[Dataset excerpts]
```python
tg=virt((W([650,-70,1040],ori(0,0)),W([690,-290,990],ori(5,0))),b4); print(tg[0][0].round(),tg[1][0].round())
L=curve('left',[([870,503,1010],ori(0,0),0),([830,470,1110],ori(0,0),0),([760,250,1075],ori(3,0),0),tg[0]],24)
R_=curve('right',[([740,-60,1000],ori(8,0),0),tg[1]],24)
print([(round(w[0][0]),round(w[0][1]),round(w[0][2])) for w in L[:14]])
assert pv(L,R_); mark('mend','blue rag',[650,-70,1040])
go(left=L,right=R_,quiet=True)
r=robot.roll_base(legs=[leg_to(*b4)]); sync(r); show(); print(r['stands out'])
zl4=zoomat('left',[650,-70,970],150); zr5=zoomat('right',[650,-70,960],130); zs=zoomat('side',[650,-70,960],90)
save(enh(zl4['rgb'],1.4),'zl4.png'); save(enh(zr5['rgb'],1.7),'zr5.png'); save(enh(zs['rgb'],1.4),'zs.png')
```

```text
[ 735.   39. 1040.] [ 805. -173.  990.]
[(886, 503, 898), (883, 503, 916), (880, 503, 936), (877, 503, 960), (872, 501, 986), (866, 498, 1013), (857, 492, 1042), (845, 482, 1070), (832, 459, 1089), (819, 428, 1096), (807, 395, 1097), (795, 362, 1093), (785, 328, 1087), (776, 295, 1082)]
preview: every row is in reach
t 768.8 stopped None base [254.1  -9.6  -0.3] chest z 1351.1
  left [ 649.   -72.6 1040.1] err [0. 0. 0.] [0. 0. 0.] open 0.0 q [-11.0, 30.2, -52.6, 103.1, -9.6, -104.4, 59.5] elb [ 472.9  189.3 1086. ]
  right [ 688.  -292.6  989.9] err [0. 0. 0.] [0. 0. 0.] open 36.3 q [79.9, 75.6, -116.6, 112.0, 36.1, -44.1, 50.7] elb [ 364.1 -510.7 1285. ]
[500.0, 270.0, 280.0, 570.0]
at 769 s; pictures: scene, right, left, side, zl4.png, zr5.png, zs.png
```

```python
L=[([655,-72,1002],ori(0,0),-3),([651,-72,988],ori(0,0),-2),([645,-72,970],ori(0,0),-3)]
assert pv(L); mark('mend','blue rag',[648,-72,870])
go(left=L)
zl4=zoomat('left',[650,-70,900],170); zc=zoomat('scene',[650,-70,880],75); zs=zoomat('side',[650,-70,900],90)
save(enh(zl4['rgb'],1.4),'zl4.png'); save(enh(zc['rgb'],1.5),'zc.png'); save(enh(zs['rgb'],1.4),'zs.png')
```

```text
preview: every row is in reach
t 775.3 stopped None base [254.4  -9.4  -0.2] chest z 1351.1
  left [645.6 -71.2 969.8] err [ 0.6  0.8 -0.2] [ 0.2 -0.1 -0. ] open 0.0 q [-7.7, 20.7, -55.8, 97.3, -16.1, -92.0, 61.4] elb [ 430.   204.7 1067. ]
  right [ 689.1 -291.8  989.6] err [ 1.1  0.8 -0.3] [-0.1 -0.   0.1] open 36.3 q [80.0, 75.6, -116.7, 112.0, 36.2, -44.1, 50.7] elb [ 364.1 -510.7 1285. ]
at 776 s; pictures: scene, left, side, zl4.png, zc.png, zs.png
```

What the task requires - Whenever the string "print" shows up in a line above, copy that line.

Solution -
tg=virt((W([650,-70,1040],ori(0,0)),W([690,-290,990],ori(5,0))),b4); print(tg[0][0].round(),tg[1][0].round())
print([(round(w[0][0]),round(w[0][1]),round(w[0][2])) for w in L[:14]])
r=robot.roll_base(legs=[leg_to(*b4)]); sync(r); show(); print(r['stands out'])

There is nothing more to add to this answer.